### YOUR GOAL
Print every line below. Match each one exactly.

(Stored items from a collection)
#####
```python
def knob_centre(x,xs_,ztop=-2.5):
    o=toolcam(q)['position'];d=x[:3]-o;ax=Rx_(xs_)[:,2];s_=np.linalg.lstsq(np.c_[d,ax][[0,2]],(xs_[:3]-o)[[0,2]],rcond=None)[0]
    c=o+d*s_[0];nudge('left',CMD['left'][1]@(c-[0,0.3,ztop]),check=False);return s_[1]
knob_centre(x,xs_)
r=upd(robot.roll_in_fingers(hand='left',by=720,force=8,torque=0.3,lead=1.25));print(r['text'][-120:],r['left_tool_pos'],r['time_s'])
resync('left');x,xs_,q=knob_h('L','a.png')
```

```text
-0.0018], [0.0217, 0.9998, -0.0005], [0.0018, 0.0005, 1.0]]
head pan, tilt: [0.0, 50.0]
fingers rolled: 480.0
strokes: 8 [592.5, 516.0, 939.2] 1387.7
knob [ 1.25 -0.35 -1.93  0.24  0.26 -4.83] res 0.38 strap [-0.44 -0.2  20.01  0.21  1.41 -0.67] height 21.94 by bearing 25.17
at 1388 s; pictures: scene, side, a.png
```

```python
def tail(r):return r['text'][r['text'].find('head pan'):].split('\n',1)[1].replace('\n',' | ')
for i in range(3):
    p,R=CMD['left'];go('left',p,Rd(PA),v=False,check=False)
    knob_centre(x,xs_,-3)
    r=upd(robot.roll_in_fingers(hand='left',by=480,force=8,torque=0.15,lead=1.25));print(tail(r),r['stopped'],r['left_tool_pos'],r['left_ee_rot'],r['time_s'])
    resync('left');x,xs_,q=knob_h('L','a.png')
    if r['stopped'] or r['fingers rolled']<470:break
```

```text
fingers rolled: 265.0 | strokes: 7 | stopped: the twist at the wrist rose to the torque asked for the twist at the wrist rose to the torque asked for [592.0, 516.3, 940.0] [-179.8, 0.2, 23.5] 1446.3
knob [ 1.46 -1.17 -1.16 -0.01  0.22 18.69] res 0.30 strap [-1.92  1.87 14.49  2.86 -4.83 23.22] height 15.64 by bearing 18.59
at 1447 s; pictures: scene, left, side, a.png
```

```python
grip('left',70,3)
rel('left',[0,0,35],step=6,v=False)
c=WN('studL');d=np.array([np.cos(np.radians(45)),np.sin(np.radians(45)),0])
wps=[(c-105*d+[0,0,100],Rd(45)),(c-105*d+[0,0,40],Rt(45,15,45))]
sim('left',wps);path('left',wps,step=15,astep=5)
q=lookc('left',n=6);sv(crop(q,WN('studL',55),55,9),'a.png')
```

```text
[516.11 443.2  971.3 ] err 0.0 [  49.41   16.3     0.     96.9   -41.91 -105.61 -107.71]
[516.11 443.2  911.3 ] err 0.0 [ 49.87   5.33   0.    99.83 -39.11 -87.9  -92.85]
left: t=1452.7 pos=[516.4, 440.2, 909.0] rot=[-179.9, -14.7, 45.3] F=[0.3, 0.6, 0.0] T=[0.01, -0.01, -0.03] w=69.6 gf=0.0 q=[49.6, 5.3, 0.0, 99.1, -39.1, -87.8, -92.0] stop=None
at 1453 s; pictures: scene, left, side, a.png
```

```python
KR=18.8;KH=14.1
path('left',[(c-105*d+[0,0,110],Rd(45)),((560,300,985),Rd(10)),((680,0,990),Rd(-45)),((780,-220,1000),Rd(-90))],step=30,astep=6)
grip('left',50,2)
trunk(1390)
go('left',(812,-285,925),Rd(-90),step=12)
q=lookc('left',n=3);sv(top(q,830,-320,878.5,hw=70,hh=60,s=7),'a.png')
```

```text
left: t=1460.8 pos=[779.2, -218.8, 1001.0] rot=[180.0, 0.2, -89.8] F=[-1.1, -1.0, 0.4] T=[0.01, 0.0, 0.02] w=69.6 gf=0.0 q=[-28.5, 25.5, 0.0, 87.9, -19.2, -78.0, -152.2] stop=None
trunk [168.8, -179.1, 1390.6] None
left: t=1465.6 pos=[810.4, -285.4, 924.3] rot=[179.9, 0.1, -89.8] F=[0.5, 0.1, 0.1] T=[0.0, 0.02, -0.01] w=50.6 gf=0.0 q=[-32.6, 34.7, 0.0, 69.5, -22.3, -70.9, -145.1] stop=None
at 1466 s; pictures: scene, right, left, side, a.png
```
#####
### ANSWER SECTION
```python
def knob_centre(x,xs_,ztop=-2.5):
    o=toolcam(q)['position'];d=x[:3]-o;ax=Rx_(xs_)[:,2];s_=np.linalg.lstsq(np.c_[d,ax][[0,2]],(xs_[:3]-o)[[0,2]],rcond=None)[0]
    c=o+d*s_[0];nudge('left',CMD['left'][1]@(c-[0,0.3,ztop]),check=False);return s_[1]
knob_centre(x,xs_)
r=upd(robot.roll_in_fingers(hand='left',by=720,force=8,torque=0.3,lead=1.25));print(r['text'][-120:],r['left_tool_pos'],r['time_s'])
resync('left');x,xs_,q=knob_h('L','a.png')
```

```text
-0.0018], [0.0217, 0.9998, -0.0005], [0.0018, 0.0005, 1.0]]
head pan, tilt: [0.0, 50.0]
fingers rolled: 480.0
strokes: 8 [592.5, 516.0, 939.2] 1387.7
knob [ 1.25 -0.35 -1.93  0.24  0.26 -4.83] res 0.38 strap [-0.44 -0.2  20.01  0.21  1.41 -0.67] height 21.94 by bearing 25.17
at 1388 s; pictures: scene, side, a.png
```

```python
def tail(r):return r['text'][r['text'].find('head pan'):].split('\n',1)[1].replace('\n',' | ')
for i in range(3):
    p,R=CMD['left'];go('left',p,Rd(PA),v=False,check=False)
    knob_centre(x,xs_,-3)
    r=upd(robot.roll_in_fingers(hand='left',by=480,force=8,torque=0.15,lead=1.25));print(tail(r),r['stopped'],r['left_tool_pos'],r['left_ee_rot'],r['time_s'])
    resync('left');x,xs_,q=knob_h('L','a.png')
    if r['stopped'] or r['fingers rolled']<470:break
```

```text
fingers rolled: 265.0 | strokes: 7 | stopped: the twist at the wrist rose to the torque asked for the twist at the wrist rose to the torque asked for [592.0, 516.3, 940.0] [-179.8, 0.2, 23.5] 1446.3
knob [ 1.46 -1.17 -1.16 -0.01  0.22 18.69] res 0.30 strap [-1.92  1.87 14.49  2.86 -4.83 23.22] height 15.64 by bearing 18.59
at 1447 s; pictures: scene, left, side, a.png
```

```python
grip('left',70,3)
rel('left',[0,0,35],step=6,v=False)
c=WN('studL');d=np.array([np.cos(np.radians(45)),np.sin(np.radians(45)),0])
wps=[(c-105*d+[0,0,100],Rd(45)),(c-105*d+[0,0,40],Rt(45,15,45))]
sim('left',wps);path('left',wps,step=15,astep=5)
q=lookc('left',n=6);sv(crop(q,WN('studL',55),55,9),'a.png')
```

```text
[516.11 443.2  971.3 ] err 0.0 [  49.41   16.3     0.     96.9   -41.91 -105.61 -107.71]
[516.11 443.2  911.3 ] err 0.0 [ 49.87   5.33   0.    99.83 -39.11 -87.9  -92.85]
left: t=1452.7 pos=[516.4, 440.2, 909.0] rot=[-179.9, -14.7, 45.3] F=[0.3, 0.6, 0.0] T=[0.01, -0.01, -0.03] w=69.6 gf=0.0 q=[49.6, 5.3, 0.0, 99.1, -39.1, -87.8, -92.0] stop=None
at 1453 s; pictures: scene, left, side, a.png
```

```python
KR=18.8;KH=14.1
path('left',[(c-105*d+[0,0,110],Rd(45)),((560,300,985),Rd(10)),((680,0,990),Rd(-45)),((780,-220,1000),Rd(-90))],step=30,astep=6)
grip('left',50,2)
trunk(1390)
go('left',(812,-285,925),Rd(-90),step=12)
q=lookc('left',n=3);sv(top(q,830,-320,878.5,hw=70,hh=60,s=7),'a.png')
```

```text
left: t=1460.8 pos=[779.2, -218.8, 1001.0] rot=[180.0, 0.2, -89.8] F=[-1.1, -1.0, 0.4] T=[0.01, 0.0, 0.02] w=69.6 gf=0.0 q=[-28.5, 25.5, 0.0, 87.9, -19.2, -78.0, -152.2] stop=None
trunk [168.8, -179.1, 1390.6] None
left: t=1465.6 pos=[810.4, -285.4, 924.3] rot=[179.9, 0.1, -89.8] F=[0.5, 0.1, 0.1] T=[0.0, 0.02, -0.01] w=50.6 gf=0.0 q=[-32.6, 34.7, 0.0, 69.5, -22.3, -70.9, -145.1] stop=None
at 1466 s; pictures: scene, right, left, side, a.png
```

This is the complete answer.